"Nascer é uma possibilidade. Viver é um risco. Envelhecer é um privilégio!"
(Mario Quintana)
Não há, no reino animal, um ser tão dependente de ajuda ao nascer quanto o homem. Tendo como único instrumento de defesa a inespecificidade do choro, ele tem que administrar com esperteza o limitado potencial deste recurso, variando em decibéis desde o choramingo até o choro estridente e irritante. E, às vezes, muito irritante, dependendo do grau do parentesco do ouvinte ocasional.
E esta necessidade se prolonga, de tal maneira que enquanto algumas espécies já morreram de "velhas", e a maioria está em plena maturidade e autonomia, os humanos estão ainda remanchando com necessidades básicas e sendo festejados, sem constrangimento, pelos pais amorosos quando conseguem vencer dependências que, comparadas com as de outras espécies, parecem ridículas — como abandonar bico e dispensar as fraldas.
Como as agressões do padrasto não despertaram na mãe a fúria primitiva da felina?
Por estranho que possa parecer às outras espécies (e quem saberá o que elas pensariam, se pensassem?), é exatamente nesse período inicial de convívio e fragilidades que construímos os laços afetivos mais fortes com nossos filhos. É quando daríamos qualquer coisa para assumir uma dor que os atormente. Essa realidade só é ridicularizada por quem, não tendo tido filhos, ainda foi beneficiado pelo esquecimento dos incômodos e sustos que provocou na dupla que não dormia e não comia e que velou sua maravilhosa descendência como se todas as viroses da infância fossem fatais.
A rotina é que a necessidade de agradecer por esses "serviços prestados" só surja de forma pungente quando eles próprios têm filhos.

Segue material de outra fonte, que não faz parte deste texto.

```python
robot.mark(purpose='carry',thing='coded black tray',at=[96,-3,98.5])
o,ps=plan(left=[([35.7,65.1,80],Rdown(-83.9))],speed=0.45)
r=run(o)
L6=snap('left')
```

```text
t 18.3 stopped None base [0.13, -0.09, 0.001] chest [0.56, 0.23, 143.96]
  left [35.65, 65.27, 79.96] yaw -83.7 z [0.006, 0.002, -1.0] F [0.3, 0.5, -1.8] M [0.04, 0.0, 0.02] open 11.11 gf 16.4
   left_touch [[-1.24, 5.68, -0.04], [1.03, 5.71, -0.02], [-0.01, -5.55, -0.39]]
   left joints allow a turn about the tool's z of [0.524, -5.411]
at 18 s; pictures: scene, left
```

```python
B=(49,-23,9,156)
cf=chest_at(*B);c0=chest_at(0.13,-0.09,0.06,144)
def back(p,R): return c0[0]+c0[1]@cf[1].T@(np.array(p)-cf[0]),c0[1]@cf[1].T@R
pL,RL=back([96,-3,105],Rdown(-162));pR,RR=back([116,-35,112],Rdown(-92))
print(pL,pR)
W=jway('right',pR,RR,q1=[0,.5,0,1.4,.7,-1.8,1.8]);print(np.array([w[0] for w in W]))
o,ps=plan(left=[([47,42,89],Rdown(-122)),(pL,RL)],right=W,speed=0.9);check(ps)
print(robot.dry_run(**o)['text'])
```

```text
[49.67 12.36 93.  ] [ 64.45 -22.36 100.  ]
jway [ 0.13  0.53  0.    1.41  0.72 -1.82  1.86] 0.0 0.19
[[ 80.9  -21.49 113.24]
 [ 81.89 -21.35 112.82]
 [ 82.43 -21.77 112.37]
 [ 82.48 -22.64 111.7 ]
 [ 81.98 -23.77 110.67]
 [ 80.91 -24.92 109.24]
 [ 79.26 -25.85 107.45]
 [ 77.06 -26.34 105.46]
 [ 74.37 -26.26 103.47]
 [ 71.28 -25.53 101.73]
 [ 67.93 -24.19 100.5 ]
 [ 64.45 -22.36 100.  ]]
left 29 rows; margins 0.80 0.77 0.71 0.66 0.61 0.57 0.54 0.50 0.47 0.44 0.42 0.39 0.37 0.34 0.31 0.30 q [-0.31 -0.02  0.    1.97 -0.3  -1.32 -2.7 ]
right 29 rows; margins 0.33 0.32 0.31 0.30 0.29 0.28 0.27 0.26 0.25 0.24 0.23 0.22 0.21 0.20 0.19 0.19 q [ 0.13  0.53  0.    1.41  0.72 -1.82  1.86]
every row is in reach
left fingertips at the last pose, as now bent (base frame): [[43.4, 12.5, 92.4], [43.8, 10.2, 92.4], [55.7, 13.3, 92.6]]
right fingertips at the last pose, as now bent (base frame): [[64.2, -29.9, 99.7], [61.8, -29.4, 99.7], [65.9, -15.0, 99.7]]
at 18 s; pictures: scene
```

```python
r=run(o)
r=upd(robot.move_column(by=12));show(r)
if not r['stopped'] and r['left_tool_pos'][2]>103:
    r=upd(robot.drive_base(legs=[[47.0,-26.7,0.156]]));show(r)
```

Fazendo a roda girar, finalmente descobrem o verdadeiro sentido de ser pai e mãe.
Com olhar crítico, sem nenhum viés afetivo, ainda é muito difícil determinar com precisão quando o ser humano se habilita à autodefesa, mas certamente é depois da adolescência, isso segundo os especialistas em desenvolvimento humano. Porque na opinião da maioria das mães essa dependência nunca é atualizada. E por isso a mãe de verdade não tem nenhum constrangimento de se comportar, enquanto viver, como a felina mais primitiva, sempre disposta a morrer para proteger a sua cria, que nunca terá idade para dispensar este cuidado.
Pelo somatório de razões e experiências, quem trabalha com crianças doentes, principalmente se tem filhos e netos, desenvolve uma espécie de sensor para detecção do mais denso afeto familiar, que se revela no rosto sem maquiagem, na profundeza das olheiras, na vermelhidão dos olhos, na prontidão das lágrimas e na inquietude das mãos.
O desenvolvimento instantâneo de empatia explica porque os médicos mais afetuosos, muitas vezes, debruçados durante horas sobre a complexidade de um caso, não esquecem de mandar recados tranquilizadores para as mães, consumidas de angústia na sala de espera.
Confiando que essas atitudes sejam normais, simplesmente por serem as mais frequentes (e não é este o conceito de normal?), choca tanto que um menino lindo, sem as mínimas condições de autodefesa, cuja expressão de desespero era tamanha que não conseguia controlar o vômito quando via o padrasto, tenha sido imolado pelo psicopata sem ter antes despertado na mãe a fúria primitiva da felina, que para defender a cria ameaçada nunca precisa ouvir a opinião de ninguém.